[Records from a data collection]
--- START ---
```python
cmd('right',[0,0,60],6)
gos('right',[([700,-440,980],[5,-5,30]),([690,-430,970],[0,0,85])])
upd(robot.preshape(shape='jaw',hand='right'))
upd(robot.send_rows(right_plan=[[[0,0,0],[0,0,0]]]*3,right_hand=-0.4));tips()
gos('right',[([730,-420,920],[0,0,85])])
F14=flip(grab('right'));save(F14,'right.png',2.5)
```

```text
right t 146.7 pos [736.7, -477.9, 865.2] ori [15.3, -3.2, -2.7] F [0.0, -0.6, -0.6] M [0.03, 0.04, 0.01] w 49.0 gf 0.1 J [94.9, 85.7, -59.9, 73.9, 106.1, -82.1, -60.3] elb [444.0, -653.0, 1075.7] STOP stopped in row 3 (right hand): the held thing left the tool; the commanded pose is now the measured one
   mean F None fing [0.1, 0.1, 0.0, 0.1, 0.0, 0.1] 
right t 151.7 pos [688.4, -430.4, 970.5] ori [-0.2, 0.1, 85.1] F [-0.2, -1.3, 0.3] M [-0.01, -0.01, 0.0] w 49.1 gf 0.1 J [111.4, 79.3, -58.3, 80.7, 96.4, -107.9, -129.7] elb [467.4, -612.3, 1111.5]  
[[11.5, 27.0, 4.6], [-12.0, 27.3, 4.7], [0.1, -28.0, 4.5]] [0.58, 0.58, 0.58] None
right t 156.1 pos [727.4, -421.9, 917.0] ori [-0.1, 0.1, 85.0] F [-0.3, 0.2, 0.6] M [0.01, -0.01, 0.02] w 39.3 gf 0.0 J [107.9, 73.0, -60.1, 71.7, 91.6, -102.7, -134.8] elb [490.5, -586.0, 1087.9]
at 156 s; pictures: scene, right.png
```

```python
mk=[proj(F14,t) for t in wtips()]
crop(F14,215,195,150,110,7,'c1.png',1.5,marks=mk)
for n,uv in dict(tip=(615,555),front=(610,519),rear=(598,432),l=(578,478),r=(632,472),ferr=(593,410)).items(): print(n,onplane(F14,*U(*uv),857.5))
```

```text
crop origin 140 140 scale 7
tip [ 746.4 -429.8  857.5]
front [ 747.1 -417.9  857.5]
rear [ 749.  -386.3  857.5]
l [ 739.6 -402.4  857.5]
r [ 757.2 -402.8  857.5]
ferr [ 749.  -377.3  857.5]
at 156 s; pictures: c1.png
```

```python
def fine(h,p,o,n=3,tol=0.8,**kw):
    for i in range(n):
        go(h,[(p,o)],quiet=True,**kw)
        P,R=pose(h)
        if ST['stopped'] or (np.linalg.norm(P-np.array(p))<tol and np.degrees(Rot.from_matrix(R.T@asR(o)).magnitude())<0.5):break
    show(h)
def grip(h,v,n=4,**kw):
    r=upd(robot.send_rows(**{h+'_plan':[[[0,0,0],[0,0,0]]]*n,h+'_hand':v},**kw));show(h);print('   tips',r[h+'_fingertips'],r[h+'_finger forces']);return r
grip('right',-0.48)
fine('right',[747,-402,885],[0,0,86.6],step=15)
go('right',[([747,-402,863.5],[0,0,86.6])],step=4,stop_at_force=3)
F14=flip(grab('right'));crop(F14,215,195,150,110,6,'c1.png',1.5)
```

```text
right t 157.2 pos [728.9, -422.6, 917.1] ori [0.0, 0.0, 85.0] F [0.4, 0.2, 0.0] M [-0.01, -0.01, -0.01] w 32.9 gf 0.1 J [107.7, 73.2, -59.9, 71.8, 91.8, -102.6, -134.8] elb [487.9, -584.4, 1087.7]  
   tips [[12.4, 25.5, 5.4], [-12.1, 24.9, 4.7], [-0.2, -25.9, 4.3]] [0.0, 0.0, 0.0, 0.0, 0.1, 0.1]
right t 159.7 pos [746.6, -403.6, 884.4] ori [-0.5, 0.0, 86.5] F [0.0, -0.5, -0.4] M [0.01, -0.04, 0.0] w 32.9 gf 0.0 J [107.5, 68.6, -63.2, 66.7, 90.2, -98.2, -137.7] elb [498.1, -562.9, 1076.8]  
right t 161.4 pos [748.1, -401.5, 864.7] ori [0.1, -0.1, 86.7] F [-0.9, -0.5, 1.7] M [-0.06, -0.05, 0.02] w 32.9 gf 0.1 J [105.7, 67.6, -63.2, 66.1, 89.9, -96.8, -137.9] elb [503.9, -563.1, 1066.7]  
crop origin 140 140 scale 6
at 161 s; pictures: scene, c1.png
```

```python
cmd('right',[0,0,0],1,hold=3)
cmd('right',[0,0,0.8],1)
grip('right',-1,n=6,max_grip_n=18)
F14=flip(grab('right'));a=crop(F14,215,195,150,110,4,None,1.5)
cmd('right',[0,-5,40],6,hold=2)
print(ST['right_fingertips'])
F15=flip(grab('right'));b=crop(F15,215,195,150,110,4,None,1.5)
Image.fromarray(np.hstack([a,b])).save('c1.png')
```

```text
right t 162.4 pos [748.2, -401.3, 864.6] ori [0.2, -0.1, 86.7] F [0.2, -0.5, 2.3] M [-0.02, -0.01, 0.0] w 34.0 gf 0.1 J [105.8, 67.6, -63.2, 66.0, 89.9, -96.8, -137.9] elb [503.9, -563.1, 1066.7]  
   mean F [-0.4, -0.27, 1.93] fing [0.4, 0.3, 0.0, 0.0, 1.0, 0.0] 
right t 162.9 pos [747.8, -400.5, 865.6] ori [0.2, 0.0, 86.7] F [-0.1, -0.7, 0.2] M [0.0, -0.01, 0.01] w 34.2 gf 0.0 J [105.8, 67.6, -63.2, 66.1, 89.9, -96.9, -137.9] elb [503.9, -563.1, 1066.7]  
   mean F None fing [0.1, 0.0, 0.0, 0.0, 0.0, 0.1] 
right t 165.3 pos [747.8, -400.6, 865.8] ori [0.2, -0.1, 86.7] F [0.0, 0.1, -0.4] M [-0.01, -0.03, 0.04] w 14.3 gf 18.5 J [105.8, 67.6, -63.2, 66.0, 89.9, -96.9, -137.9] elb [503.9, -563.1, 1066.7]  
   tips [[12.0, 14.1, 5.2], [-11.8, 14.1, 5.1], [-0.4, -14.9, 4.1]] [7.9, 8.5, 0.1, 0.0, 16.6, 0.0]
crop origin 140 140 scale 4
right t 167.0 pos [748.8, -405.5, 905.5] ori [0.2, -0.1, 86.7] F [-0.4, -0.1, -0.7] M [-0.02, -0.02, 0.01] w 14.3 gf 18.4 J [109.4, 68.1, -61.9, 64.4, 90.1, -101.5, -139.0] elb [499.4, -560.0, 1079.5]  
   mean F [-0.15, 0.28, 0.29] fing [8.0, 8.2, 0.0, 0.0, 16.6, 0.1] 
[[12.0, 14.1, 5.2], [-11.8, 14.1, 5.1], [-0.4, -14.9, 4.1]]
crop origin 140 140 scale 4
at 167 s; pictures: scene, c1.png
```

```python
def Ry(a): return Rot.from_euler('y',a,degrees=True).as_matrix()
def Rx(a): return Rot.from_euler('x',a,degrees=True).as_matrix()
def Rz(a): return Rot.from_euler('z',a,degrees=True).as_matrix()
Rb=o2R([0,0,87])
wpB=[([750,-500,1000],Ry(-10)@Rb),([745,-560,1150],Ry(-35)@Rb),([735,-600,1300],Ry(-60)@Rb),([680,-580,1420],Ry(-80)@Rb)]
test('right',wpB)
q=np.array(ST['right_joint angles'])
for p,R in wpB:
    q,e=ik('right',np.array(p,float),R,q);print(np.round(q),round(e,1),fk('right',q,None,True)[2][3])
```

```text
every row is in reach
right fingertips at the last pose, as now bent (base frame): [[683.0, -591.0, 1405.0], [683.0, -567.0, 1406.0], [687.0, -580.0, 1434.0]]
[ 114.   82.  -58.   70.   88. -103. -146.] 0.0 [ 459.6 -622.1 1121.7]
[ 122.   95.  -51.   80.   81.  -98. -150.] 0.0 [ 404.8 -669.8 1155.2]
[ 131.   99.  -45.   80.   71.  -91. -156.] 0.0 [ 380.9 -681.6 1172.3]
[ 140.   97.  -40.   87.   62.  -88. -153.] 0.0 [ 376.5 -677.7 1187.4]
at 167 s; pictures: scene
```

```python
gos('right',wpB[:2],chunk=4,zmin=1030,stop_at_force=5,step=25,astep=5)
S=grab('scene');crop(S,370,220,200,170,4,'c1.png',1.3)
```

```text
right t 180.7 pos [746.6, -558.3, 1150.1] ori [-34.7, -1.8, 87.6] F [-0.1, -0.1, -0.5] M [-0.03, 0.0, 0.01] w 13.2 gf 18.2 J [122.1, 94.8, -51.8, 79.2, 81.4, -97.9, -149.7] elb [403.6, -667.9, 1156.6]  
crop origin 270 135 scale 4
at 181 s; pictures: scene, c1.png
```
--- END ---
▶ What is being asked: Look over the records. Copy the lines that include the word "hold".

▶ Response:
cmd('right',[0,0,0],1,hold=3)
cmd('right',[0,-5,40],6,hold=2)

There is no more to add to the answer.